Sunday, August 22, 2010

I have never been so scared in my life

Thursday was stressful. Preparing for surgery Friday, my nerves were already on edge. But poor planning on my part created the scariest 2 hours of my life.

Thursday started off normal enough. Got up, went through the normal routine. But right before I dropped Evan off at school I realized I had left my cell phone at home and so had he. With the morning school traffic, there was NO WAY I was going back to the house to get it. We laughed about it. I told him to call my work number when he got home. Since he walks home every day, he is supposed to call me the minute he walks through the door. Well, 3:05 rolled around. No call. So I started calling the house. Nothing. No answer. By 3:30 I was in a complete panic. I work about 45 minutes away, so I called my parents to go check out my house. They did. The front door was unlocked. The dog was still in his kennell. No backpack to be seen. They started driving around the neighborhood. No one had seen him. I didn't call Mike - I knew this would all be resolved and he would have left work for nothing. By 4:00, I couldn't stay at work anymore. I flew home. It took 30 minutes - but I was home by 4:30. I grabbed my cell phone and checked messages. There was one - from my sister-in-law. Then I saw the texts.

I had one from Mike to call Evan at a number I didn't recognize. He had gone home with a friend. But Mike didn't know I had left my cell phone at home... Evan had gotten permission, but the info never got to me.
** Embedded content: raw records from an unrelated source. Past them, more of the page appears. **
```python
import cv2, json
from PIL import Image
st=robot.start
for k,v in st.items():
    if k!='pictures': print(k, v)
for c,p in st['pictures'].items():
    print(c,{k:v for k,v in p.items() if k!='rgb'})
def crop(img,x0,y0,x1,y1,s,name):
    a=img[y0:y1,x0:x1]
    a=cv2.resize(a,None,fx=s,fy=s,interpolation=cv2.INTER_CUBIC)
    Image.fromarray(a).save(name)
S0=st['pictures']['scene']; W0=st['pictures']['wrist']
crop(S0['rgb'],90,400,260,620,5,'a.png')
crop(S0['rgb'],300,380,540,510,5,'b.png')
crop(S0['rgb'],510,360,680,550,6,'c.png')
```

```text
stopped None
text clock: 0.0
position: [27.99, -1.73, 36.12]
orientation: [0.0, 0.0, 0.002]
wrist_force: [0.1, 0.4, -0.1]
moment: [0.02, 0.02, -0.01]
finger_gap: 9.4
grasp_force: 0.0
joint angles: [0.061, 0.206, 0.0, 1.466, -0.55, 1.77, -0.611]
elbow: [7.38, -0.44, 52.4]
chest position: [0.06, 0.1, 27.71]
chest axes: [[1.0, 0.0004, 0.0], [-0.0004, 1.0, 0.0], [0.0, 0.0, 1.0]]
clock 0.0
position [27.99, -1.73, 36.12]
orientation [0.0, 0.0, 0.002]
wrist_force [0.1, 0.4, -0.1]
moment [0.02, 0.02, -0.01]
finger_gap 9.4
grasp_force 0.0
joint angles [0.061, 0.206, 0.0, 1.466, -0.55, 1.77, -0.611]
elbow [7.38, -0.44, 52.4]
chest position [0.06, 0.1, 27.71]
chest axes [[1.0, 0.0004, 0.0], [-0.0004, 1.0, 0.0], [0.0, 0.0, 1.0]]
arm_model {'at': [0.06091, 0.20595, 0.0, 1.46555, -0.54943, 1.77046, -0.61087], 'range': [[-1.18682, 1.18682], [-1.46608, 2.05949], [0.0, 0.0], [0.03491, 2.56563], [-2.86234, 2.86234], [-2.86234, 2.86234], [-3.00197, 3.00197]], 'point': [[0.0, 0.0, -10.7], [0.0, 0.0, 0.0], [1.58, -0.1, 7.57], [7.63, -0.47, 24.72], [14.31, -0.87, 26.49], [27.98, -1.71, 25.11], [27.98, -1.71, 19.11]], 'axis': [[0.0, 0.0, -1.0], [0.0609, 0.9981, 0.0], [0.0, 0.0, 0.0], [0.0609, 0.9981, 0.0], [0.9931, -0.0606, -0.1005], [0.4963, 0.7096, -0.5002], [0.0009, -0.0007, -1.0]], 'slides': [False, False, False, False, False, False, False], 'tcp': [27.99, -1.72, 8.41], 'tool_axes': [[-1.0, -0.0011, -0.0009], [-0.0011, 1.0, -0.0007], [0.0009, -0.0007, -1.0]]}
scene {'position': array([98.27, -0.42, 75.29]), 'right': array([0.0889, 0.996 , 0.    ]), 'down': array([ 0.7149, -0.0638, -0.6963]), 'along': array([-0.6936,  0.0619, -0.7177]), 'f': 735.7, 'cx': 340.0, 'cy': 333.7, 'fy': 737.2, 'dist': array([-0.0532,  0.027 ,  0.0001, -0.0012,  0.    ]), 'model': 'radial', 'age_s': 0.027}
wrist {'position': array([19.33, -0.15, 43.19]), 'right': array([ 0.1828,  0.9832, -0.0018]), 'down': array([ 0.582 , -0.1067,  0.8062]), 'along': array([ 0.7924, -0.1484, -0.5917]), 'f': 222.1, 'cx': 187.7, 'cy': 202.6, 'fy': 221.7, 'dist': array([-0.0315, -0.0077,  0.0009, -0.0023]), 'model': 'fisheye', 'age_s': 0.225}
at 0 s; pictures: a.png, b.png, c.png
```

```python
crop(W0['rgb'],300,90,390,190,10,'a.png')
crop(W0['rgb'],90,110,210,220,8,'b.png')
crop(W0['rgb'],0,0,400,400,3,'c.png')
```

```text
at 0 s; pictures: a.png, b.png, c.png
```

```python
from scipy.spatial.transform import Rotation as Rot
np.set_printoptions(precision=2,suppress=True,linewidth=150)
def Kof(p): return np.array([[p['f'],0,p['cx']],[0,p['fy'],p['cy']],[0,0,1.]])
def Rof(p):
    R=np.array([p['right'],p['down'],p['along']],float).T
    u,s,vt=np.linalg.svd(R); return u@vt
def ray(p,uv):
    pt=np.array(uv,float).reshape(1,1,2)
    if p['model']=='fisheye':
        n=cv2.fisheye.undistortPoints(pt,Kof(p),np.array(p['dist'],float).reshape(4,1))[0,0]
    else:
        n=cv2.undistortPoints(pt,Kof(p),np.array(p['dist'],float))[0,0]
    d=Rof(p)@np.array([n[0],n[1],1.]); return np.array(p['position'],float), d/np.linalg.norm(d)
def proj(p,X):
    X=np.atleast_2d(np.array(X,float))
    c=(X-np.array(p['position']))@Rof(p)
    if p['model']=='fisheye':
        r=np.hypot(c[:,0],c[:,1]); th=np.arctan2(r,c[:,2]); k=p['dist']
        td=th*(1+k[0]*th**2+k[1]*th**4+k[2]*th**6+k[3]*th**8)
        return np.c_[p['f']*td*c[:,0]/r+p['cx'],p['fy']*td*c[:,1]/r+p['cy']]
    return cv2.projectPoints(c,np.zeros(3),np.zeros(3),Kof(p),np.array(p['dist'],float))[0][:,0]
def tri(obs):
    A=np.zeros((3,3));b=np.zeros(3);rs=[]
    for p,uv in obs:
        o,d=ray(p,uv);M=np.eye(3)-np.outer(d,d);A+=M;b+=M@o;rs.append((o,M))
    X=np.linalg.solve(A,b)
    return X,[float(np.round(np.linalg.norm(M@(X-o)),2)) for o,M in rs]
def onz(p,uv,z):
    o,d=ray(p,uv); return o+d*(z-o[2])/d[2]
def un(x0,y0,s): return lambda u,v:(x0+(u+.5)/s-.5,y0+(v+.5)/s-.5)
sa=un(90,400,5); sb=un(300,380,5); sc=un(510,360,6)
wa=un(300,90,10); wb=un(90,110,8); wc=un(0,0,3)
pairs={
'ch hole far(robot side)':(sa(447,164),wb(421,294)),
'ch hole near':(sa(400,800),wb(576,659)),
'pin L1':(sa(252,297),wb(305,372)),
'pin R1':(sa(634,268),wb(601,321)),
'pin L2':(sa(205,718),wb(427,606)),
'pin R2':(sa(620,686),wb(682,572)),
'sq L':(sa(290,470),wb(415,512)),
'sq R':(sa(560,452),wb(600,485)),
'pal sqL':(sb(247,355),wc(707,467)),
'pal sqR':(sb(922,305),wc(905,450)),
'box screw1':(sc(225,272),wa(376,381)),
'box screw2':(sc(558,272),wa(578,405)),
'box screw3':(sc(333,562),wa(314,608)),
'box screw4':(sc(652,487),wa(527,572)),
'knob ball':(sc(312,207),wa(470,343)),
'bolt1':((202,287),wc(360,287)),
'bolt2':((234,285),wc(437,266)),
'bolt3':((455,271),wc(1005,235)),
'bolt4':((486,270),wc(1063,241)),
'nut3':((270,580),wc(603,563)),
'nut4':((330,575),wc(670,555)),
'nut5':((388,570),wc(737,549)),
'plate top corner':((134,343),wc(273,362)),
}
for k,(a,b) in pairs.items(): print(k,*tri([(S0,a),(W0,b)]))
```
When he got home I hugged and kissed him like never before. I think my blood pressure is still a little higher than it should be.

Next time I forget my phone, I don't care if I'm half way to work. I will go back and get it.

Tuesday, August 17, 2010

I know what is best for me

The past year and a half I've had to make a lot of decisions. Mostly with input from my doctors. My mom has had breast cancer, and so has one of my dearest friends. Both had a different kind of treatment than I did. But when I have questions that they can relate to, I go to them. Don't get me wrong - I don't mind talking to people about what it has been like and the choices I have made. I don't mind people saying "If I was in that situation, I think I would x, y, z." But. When I want an opinion, I will NOT be asking a person who has not been through this. And if I'm not asking you, that probably means I don't want your opinion.
Here's the latest example. Friday I will have my tissue expanders removed and REAL, NORMAL, BREAST-SHAPED implants put in. So my latest decision is saline? or silicone? I researched it. I thought about it. I asked my friend that has saline. We discussed. I decided on silicone. Why? Well, since I've had a mastectomy, I have no breast tissue to cover the implant. So if I go saline, it will literally be like having 2 bags of water on my chest. How do I know? My friend and I discussed. Silicone will be more "natural" looking/feeling. At this point, looks and feeling mean a lot. And I understand the risks of leaking. I do. But silicone implants have come a LONG way from the 70's and 80's where they were a real danger.
But back to the point. Again, I don't mind talking about all this stuff. Hell, I don't mind showing what they look like now if anyone is curious. But when I started letting people know that I was having surgery on Friday, the questions started. "What are you going with?" And when I give the answer....holy cow. People feel free to start giving opinions and trying to scare me to death about the choices I've made. The only thing I can compare it to is when you are pregnant and strangers feel free to give advice. And I'm starting to feel like a woman that is 11 months pregant and pissed off! And soon, very soon, I'm going to stop being polite.

Thursday, August 12, 2010

The guts of destruction

What did I do after packing Evan off for his first day 6th grade? And also, his second day?

BEFORE:


This is the crap I pulled out before I remembered "before" pics.
AFTER:

Why, yes, that is a steel trap in the floor by his bed. He found it at his great-grandfather's house this summer and HAD to have it. Pawpaw was a hunter/trapper/farmer/fisherman and all around enemy to any animal that could be eaten or that threatened his crops. But he loved his family with a love that was known to all.

The Before pictures. That's what happens when I let things slide for any period of time. Guess that won't be happening again. Now, off to tackle one of MY closets.